I due contadi concentrati crebbero in processo di tempo fino ad occupare tutto l’agro milanese a mezzogiorno, levante, tramontana, restando alla città i soli corpi santi. Tuttavia Giovanni Galeazzo Visconti signore di Milano, con editto del 12 d’ottobre del 1385, assegnò al governo del podestà di Milano una zona larga più millia verso la capitale, togliendola alla giurisdizione di quei contadi rurali. Dalle unite Martesana e Bazana levò egli le pievi di Bruzzano e di Bollate, una buona parte di quelle di Desio, di Gorgonzola e di Vimercate, la corte di Monza e le pievi di Merate, Segrate, S. Donato, S. Giuliano di Locate, Settala, Rosate e Decimo, poi di Binasco nel governo laico, e di Lachiarella nell’ecclesiastico. Quanto alle pievi che prima erano del contado proprio di Milano e furono poi occupate dalla Martesana e della Bazana, non si può distinguere quelle che appartenevano alla prima o alla seconda; il che vale anche per l’altre aggregate al Seprio ed alla Bulgaria.

La denominazione di contado della Martesana e della Bazana vigeva ancora a’ tempi di Carlo V, ma il nome principale a poco a poco restò solo, per il che, all’epoca in cui scriveva il Giulini, quello di Bazana era quasi ignoto. [p. 19 modifica]
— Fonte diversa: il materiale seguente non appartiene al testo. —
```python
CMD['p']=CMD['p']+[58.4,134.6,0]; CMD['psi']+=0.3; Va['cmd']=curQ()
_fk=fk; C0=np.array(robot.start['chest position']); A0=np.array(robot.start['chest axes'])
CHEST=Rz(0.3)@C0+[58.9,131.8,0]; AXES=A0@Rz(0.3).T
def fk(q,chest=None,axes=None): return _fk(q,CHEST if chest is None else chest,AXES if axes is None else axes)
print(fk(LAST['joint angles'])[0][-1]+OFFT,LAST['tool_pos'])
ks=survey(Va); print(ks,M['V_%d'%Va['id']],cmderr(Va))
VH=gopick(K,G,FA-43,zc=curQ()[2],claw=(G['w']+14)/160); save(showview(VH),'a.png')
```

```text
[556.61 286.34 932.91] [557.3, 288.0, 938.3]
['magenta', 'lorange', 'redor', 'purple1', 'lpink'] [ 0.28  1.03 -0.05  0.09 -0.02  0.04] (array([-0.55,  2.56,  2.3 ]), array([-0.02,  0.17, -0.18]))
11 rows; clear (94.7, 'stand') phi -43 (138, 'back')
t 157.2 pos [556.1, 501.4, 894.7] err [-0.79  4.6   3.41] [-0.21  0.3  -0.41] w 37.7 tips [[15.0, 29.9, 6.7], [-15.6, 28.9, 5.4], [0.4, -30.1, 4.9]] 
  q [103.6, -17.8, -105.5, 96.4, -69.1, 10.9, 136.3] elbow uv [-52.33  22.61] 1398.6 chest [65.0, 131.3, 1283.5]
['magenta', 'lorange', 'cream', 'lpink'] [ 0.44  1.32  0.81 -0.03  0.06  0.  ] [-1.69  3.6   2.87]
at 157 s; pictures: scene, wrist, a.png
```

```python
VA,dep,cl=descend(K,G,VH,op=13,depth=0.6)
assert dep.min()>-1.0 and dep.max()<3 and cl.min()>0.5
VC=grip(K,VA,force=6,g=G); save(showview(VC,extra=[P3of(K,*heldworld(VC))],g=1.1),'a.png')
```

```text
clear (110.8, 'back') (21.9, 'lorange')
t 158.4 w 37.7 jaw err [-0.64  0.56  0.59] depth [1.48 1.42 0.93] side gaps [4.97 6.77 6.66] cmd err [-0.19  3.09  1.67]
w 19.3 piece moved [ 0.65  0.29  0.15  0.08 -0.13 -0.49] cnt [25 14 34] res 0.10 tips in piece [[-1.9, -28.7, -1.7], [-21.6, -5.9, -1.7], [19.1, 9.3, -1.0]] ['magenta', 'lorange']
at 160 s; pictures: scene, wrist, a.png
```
Ritorniamo ai fatti di guerra. Non andò molto che i Milanesi, unitisi alla meglio e raccolti quanti più strumenti bellici poterono, mossero di nuovo contro il nostro forte. Essi costrussero un valido castello di legno ed un ponte sull’Adda, e indi strinsero la rôcca di assedio per più di due mesi, cioè fino al 10 d’agosto del 1167, quando i loro replicati sforzi furono coronati da una completa vittoria. Allora i tedeschi difensori, saputo che Federico cui aveano spedito messi, non poteva soccorerli e che, se persistevano più oltre in una inutile resistenza, sarebbero caduti nelle mani dei Milanesi e passati per le armi, capitolarono a condizione di aver salva la vita. Rumo e li altri officiali furono tradutti a Milano e posti in carcere. Entrati i Milanesi e i Bergamaschi nel castello, lo spogliarono dei vasellami d’oro e d’argento e di tutte le ricchezze che lo stesso Federico aveva colà accumulate colle depredazioni, e poi lo minarono in gran parte, sebbene godesse fama di esser uno dei migliori di Lombardia. Ma più che la perdita del Castello di Trezzo afflisse Federico la notizia dell’alleanza dei Lodigiani coi Milanesi, e il timore di una lega ai suoi danni di tutte le città lombarde.


Note

  1. Vincenzo da Praga, Ottone Morena, il Ragevino e Gottofredo da Viterbo concordano nel porre la spedizione contro il nostro castello dopo la narrata battaglia di Cassano e Gorgonzola; dal che si discostano i soli annali maggiori di Milano, secondo i quali cotal presa sarebbe invece anteriore. Intorno a questi fatti d’arme dell’imperatore giudicammo opportuno attenerci fedelmente al recente lavoro Sulla partecipazione dei Boemi alle lotte dell’Imperatore Federico I in Italia. (Bohmens Antheil an den Kämpfen Kaiser Friedrick I in Italien). Vol. 2, Gottingen, 1865, Munster, 1866, del dottor Fiorenzo Tourtual.) È opera accolta con ispiegato favore dai più accreditati fogli critici della Germania.
  2. Intendasi per altro da Cornate in giù; rilevandosi dal medesimo sire Raul che Cornate era compreso nella Martesana.